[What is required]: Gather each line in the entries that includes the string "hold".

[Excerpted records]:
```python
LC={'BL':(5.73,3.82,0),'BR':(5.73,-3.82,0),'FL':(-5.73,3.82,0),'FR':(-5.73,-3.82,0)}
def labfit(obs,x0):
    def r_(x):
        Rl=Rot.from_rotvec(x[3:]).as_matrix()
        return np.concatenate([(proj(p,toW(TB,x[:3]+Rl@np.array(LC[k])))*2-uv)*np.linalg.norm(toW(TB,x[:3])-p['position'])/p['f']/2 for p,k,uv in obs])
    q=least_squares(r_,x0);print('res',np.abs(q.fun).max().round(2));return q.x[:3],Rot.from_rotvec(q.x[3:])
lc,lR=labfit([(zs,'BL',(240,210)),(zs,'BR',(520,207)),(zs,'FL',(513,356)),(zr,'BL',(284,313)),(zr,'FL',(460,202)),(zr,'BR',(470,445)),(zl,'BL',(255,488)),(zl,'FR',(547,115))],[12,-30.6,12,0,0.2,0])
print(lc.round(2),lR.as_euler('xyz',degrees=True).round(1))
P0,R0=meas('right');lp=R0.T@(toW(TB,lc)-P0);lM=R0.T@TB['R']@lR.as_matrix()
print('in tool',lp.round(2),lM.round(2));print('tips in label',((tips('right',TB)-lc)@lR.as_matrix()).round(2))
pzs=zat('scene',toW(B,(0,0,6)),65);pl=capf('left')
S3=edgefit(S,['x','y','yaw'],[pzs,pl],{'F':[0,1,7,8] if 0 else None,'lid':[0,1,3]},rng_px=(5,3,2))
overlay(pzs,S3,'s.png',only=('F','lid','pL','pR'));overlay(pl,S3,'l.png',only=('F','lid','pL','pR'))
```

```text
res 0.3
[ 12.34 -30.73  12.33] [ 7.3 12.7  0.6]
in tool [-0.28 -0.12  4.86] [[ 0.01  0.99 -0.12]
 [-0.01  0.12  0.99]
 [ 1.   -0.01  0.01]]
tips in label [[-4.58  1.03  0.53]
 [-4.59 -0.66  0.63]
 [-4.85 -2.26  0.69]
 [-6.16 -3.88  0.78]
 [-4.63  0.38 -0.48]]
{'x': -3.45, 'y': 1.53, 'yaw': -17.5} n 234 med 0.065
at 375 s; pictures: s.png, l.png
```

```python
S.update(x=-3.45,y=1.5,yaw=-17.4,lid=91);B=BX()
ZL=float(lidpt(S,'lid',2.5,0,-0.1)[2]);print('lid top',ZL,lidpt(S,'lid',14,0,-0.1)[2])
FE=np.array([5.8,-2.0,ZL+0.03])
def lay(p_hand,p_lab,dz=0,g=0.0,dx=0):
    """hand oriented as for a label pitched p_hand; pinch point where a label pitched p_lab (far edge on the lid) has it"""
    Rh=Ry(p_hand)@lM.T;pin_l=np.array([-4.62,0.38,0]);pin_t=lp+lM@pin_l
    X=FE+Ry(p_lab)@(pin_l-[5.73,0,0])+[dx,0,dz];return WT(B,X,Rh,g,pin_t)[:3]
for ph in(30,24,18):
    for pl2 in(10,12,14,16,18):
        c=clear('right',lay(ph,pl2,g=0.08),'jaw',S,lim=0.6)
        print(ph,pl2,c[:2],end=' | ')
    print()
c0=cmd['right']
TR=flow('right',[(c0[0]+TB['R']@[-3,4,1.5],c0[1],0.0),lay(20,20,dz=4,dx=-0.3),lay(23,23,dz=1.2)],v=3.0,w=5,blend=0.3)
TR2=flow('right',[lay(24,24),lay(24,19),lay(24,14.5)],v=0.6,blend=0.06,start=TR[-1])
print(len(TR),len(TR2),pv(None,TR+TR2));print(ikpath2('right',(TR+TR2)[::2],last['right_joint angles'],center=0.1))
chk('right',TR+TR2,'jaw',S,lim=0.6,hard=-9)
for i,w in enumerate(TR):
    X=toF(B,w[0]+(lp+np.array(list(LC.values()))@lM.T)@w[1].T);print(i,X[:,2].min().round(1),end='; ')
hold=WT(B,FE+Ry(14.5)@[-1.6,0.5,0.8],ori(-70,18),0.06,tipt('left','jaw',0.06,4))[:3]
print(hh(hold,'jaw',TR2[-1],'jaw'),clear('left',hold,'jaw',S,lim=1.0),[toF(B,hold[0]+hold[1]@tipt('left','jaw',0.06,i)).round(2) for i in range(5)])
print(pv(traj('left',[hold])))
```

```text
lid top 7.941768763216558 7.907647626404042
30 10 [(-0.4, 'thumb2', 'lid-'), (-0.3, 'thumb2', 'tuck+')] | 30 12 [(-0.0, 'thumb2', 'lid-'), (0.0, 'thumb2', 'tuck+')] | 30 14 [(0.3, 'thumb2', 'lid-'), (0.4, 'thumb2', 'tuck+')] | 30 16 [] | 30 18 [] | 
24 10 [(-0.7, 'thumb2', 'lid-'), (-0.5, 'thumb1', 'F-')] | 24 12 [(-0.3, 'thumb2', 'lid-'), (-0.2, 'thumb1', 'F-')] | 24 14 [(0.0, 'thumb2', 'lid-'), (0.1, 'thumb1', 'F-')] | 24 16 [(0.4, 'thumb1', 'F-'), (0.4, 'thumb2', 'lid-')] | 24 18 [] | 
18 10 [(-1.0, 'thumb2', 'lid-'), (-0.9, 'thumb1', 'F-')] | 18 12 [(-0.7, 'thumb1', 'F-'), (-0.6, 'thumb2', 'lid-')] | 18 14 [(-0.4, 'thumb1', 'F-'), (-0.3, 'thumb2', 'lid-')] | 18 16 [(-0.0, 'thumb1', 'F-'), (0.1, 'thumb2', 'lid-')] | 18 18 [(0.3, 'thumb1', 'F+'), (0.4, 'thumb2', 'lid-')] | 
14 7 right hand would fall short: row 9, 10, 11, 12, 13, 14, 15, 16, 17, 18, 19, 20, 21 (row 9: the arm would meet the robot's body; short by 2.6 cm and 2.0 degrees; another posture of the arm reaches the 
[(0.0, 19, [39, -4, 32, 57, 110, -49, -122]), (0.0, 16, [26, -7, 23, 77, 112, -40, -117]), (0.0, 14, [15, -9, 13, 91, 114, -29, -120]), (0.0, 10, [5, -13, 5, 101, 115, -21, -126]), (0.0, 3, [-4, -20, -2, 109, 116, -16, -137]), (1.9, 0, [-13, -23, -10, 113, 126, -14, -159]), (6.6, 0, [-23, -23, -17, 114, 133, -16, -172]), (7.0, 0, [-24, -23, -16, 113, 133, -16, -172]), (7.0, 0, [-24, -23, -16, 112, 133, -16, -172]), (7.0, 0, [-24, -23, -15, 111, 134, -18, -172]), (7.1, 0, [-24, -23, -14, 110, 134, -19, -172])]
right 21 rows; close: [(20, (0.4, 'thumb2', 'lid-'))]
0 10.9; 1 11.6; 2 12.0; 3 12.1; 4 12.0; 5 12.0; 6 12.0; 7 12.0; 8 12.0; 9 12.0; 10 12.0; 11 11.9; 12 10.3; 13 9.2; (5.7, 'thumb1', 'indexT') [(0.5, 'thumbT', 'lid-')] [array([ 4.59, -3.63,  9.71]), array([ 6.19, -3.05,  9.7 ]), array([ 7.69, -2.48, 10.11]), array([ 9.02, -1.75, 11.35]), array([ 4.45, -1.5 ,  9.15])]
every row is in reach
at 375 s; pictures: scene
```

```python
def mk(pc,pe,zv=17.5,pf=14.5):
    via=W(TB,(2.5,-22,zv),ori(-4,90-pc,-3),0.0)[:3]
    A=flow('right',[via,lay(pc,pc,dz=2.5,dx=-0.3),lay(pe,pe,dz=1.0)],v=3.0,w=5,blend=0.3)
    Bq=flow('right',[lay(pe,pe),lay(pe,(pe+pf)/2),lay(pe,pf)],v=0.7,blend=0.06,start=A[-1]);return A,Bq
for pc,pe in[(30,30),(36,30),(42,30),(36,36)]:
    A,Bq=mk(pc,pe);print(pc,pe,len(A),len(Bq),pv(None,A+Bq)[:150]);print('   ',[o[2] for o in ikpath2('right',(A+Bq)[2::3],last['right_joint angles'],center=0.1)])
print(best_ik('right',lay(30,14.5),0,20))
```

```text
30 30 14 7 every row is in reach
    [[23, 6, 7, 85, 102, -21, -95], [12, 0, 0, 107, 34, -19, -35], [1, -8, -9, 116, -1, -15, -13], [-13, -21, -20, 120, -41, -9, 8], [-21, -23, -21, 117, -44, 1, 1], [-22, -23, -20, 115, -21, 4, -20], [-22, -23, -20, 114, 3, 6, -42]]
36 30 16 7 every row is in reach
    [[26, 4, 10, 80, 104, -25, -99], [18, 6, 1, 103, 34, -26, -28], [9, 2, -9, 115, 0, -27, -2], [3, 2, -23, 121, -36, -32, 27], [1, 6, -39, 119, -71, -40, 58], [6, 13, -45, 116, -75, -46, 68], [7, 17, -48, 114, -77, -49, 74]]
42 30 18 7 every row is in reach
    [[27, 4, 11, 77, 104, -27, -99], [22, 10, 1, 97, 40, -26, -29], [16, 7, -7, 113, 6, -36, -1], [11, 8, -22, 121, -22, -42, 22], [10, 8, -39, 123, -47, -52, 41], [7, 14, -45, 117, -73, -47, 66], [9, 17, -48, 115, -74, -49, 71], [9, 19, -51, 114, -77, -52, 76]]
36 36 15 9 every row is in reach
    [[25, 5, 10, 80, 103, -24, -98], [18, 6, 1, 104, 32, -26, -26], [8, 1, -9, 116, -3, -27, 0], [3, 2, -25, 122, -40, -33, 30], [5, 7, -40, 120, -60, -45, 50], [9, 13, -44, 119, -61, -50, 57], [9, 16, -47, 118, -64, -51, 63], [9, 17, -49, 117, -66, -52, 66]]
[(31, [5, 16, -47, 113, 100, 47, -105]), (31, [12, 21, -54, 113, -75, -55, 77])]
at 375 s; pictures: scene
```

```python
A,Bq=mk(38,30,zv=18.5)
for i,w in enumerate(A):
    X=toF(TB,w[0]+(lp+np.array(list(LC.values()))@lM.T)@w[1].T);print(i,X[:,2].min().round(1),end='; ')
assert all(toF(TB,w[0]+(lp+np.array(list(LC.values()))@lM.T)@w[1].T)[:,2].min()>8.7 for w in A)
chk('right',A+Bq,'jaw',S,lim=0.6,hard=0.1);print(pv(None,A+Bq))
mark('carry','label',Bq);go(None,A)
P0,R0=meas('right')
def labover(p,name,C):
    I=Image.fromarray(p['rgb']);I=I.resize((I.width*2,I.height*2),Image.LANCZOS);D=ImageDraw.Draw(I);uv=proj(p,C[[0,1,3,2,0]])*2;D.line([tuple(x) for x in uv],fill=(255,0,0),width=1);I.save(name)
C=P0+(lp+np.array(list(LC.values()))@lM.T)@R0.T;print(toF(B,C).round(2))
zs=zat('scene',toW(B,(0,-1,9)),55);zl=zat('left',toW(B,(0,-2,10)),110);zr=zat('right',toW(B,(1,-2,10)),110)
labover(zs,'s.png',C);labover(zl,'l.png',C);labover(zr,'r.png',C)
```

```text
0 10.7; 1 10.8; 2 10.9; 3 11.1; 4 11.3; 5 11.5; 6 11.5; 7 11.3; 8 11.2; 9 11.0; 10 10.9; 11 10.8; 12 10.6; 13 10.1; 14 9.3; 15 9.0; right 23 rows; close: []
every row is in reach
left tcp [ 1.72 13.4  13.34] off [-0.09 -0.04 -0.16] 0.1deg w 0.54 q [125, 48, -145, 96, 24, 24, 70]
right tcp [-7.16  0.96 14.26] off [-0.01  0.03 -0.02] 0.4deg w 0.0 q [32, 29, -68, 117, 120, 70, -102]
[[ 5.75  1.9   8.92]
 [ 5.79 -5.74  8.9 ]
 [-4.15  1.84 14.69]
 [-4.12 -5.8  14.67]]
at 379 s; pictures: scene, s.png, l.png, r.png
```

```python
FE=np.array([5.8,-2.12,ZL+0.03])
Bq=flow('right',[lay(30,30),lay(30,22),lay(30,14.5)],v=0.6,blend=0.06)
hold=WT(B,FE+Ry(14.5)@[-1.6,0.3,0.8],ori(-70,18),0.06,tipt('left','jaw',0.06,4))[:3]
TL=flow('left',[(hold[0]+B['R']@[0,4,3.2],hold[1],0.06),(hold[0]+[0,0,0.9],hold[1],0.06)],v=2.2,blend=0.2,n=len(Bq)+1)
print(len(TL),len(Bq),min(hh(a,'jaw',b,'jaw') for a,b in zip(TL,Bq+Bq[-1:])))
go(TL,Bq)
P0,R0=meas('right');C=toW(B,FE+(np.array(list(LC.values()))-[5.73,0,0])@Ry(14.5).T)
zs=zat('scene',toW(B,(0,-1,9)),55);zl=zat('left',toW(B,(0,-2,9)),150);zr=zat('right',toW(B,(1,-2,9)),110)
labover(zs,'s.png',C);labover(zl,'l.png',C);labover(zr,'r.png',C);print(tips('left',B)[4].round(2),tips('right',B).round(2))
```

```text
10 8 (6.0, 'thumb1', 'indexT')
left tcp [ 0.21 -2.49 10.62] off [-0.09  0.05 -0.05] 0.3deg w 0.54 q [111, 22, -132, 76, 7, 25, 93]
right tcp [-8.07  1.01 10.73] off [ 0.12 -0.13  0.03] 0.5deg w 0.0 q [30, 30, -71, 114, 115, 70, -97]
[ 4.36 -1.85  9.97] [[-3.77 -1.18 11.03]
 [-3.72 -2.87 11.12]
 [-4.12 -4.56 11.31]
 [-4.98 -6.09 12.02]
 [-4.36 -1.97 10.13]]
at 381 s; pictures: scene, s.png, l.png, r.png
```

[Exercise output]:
hold=WT(B,FE+Ry(14.5)@[-1.6,0.5,0.8],ori(-70,18),0.06,tipt('left','jaw',0.06,4))[:3]
print(hh(hold,'jaw',TR2[-1],'jaw'),clear('left',hold,'jaw',S,lim=1.0),[toF(B,hold[0]+hold[1]@tipt('left','jaw',0.06,i)).round(2) for i in range(5)])
print(pv(traj('left',[hold])))
hold=WT(B,FE+Ry(14.5)@[-1.6,0.3,0.8],ori(-70,18),0.06,tipt('left','jaw',0.06,4))[:3]
TL=flow('left',[(hold[0]+B['R']@[0,4,3.2],hold[1],0.06),(hold[0]+[0,0,0.9],hold[1],0.06)],v=2.2,blend=0.2,n=len(Bq)+1)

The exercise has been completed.